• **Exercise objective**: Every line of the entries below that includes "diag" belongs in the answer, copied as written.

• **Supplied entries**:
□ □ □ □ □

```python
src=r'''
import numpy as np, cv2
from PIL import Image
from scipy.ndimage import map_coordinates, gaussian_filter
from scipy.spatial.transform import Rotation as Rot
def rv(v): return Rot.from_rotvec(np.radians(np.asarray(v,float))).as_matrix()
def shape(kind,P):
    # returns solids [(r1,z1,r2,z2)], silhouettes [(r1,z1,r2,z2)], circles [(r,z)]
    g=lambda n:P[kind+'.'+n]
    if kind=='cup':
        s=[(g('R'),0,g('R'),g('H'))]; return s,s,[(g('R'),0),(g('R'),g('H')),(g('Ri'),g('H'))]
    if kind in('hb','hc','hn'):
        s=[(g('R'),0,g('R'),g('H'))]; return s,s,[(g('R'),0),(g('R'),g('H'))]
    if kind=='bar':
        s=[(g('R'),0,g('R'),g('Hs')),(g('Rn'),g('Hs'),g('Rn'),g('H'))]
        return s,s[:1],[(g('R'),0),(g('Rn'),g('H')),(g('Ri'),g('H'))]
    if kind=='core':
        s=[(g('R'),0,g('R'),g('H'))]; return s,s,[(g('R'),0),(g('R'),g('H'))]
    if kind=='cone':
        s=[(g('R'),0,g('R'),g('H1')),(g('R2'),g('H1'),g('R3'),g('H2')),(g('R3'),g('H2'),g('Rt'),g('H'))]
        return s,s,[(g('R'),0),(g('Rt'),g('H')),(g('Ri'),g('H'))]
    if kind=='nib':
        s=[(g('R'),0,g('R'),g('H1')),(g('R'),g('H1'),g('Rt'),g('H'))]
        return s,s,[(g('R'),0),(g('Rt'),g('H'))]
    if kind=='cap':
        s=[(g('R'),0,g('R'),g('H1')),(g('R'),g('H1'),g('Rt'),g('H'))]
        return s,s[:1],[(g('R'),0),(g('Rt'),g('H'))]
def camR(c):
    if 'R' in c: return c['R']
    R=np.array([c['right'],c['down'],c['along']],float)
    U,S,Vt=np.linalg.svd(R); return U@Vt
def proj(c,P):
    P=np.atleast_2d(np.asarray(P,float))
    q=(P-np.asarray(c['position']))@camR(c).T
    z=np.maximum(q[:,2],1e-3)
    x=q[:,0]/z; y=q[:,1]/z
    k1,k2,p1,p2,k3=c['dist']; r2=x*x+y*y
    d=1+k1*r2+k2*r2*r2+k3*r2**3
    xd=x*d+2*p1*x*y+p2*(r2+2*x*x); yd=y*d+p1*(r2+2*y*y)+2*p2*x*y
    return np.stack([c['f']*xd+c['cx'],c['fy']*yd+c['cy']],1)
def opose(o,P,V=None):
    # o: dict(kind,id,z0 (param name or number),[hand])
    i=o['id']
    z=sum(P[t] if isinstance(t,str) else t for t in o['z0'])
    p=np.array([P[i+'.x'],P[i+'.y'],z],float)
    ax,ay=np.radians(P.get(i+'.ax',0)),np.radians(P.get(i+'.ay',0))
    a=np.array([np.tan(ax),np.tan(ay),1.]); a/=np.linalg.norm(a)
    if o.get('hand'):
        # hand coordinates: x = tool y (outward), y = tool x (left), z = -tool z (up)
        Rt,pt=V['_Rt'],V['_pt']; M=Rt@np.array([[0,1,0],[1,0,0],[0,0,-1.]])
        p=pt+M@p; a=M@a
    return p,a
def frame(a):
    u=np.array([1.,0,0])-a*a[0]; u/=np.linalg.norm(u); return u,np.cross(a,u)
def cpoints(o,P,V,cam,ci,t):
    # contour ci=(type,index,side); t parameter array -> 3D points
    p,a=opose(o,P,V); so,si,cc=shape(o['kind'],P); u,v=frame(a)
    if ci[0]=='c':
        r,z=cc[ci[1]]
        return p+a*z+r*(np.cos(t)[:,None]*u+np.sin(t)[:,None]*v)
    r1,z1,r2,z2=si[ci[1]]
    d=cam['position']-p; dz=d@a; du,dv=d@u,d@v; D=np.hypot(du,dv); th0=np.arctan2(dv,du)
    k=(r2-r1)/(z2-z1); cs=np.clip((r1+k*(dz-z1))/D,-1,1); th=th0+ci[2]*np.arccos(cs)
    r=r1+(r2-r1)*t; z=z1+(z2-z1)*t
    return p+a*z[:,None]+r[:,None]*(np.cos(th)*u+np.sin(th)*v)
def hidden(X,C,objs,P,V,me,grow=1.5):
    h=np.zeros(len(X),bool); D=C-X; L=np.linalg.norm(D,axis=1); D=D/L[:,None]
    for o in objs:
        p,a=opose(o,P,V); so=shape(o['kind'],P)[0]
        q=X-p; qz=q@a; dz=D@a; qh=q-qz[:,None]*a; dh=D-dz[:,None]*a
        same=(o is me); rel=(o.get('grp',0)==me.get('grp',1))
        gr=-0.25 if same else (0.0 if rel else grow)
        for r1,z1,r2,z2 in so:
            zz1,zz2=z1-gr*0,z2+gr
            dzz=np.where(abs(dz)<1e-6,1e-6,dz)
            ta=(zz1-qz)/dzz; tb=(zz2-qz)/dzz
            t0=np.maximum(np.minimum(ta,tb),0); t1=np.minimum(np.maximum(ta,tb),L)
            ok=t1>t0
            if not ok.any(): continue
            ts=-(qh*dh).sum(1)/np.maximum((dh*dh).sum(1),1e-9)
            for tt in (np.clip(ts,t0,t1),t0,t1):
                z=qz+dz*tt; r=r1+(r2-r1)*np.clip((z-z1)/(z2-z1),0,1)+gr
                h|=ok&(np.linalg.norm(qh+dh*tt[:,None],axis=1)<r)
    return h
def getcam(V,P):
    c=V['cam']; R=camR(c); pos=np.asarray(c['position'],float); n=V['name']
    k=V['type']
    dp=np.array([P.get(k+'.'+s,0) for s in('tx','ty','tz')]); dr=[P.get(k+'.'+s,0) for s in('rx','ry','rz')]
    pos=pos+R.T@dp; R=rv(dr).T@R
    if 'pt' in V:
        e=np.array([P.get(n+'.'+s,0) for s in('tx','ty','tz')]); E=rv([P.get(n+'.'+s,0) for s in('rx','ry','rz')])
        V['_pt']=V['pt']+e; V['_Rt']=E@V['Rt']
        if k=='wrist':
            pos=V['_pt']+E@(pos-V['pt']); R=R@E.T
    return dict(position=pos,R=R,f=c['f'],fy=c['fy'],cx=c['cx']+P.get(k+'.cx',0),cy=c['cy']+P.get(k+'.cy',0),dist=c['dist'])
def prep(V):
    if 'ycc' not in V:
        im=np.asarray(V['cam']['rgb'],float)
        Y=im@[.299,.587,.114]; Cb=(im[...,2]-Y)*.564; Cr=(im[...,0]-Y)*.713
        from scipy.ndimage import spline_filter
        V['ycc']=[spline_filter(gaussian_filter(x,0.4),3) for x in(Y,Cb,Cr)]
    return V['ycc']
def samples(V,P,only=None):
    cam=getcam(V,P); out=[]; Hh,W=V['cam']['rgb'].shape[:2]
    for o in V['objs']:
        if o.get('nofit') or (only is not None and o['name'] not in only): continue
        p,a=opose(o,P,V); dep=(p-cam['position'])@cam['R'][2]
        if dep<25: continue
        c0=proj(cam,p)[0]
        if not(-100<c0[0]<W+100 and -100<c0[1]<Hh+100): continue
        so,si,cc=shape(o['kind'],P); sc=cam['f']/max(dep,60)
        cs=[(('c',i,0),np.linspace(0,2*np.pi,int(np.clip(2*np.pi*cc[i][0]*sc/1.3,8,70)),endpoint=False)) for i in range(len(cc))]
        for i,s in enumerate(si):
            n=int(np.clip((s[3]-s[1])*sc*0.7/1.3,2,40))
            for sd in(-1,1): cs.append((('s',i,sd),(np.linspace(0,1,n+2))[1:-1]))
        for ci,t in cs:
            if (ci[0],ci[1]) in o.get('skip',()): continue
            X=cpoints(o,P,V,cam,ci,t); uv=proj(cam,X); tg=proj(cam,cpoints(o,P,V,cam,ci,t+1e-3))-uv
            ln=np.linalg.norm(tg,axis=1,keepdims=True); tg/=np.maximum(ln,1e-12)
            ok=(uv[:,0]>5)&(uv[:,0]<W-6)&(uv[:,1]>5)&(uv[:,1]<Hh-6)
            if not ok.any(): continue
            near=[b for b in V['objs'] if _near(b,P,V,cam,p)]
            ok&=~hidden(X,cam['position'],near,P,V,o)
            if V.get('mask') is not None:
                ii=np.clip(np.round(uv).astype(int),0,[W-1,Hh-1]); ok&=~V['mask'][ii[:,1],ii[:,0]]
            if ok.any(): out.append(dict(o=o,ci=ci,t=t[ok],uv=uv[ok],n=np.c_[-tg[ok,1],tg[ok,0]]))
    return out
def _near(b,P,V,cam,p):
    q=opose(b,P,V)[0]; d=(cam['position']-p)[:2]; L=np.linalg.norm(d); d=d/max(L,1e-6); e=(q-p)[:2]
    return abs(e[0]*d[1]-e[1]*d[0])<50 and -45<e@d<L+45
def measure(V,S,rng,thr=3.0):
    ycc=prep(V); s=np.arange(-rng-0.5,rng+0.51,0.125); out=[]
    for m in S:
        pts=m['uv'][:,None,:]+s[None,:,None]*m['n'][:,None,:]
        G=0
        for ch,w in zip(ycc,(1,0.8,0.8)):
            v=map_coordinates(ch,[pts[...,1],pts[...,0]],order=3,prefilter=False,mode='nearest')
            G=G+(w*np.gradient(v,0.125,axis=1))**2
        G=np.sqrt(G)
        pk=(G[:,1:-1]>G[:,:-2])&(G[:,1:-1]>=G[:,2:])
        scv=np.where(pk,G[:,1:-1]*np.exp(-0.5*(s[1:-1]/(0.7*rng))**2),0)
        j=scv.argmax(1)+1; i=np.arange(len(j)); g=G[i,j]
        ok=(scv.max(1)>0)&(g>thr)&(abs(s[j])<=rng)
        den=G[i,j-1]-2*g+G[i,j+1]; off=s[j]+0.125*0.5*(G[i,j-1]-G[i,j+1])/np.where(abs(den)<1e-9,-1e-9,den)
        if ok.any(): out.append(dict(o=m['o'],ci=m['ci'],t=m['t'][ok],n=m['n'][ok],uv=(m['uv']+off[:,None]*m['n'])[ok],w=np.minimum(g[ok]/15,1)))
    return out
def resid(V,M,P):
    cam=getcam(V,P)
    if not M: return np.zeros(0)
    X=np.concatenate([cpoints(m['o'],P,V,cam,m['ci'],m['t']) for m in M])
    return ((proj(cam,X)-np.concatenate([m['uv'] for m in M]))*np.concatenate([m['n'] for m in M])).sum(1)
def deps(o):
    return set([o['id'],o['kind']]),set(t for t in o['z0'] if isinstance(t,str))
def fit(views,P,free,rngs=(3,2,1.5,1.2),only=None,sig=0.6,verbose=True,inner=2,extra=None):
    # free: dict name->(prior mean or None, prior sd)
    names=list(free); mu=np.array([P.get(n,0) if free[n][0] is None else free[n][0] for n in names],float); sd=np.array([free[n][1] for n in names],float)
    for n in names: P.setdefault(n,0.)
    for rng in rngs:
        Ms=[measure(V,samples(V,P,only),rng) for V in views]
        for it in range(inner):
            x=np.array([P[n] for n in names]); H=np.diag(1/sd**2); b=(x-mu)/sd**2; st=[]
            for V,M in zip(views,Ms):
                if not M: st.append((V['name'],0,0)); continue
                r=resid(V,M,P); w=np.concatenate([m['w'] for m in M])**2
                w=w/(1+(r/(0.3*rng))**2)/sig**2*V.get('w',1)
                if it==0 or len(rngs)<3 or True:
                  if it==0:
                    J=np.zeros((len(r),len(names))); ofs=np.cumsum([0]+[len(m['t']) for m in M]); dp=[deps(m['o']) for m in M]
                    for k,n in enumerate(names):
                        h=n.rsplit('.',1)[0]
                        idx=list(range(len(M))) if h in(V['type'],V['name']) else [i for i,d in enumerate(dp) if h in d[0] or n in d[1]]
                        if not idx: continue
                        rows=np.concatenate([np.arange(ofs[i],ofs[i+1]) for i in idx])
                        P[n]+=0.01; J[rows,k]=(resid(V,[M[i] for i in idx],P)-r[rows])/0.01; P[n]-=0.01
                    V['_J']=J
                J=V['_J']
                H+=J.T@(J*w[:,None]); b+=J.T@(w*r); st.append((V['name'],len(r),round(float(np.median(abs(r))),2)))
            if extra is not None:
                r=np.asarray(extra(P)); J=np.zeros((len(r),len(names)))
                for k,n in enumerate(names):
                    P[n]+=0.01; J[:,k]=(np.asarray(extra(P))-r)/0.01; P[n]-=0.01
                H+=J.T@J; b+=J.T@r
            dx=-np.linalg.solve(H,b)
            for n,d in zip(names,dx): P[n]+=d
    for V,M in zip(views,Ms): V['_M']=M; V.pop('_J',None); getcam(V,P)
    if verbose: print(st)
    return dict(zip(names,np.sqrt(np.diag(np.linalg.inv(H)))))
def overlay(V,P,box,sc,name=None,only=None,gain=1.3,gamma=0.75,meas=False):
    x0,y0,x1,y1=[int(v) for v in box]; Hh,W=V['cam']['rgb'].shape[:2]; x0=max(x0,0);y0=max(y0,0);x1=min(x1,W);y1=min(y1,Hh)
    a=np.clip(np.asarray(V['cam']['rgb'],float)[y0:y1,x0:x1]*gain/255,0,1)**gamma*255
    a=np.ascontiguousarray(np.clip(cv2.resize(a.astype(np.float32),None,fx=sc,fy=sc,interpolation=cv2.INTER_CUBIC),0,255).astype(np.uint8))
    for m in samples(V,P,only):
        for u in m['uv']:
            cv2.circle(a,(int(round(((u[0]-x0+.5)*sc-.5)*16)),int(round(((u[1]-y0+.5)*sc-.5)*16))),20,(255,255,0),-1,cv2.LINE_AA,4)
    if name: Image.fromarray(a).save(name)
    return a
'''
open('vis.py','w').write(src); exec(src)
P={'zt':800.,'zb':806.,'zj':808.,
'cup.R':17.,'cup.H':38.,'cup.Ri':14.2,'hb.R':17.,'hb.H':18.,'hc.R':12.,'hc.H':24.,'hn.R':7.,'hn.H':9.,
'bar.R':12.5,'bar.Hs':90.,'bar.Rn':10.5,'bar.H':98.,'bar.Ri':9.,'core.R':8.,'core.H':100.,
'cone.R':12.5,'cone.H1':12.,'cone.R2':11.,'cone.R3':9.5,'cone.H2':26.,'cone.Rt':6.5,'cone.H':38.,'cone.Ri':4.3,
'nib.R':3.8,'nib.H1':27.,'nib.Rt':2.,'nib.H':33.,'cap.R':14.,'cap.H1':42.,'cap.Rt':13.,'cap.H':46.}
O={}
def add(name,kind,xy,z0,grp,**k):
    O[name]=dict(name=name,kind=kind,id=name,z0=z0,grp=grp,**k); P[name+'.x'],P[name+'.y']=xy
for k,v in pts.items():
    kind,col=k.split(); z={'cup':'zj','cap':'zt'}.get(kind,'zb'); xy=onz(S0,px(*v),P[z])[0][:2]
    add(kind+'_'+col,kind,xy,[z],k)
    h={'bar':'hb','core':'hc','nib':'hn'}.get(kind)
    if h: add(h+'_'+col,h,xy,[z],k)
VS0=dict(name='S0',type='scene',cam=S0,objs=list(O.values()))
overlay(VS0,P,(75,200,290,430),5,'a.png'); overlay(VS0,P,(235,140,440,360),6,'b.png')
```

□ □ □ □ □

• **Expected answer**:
            x=np.array([P[n] for n in names]); H=np.diag(1/sd**2); b=(x-mu)/sd**2; st=[]
    return dict(zip(names,np.sqrt(np.diag(np.linalg.inv(H)))))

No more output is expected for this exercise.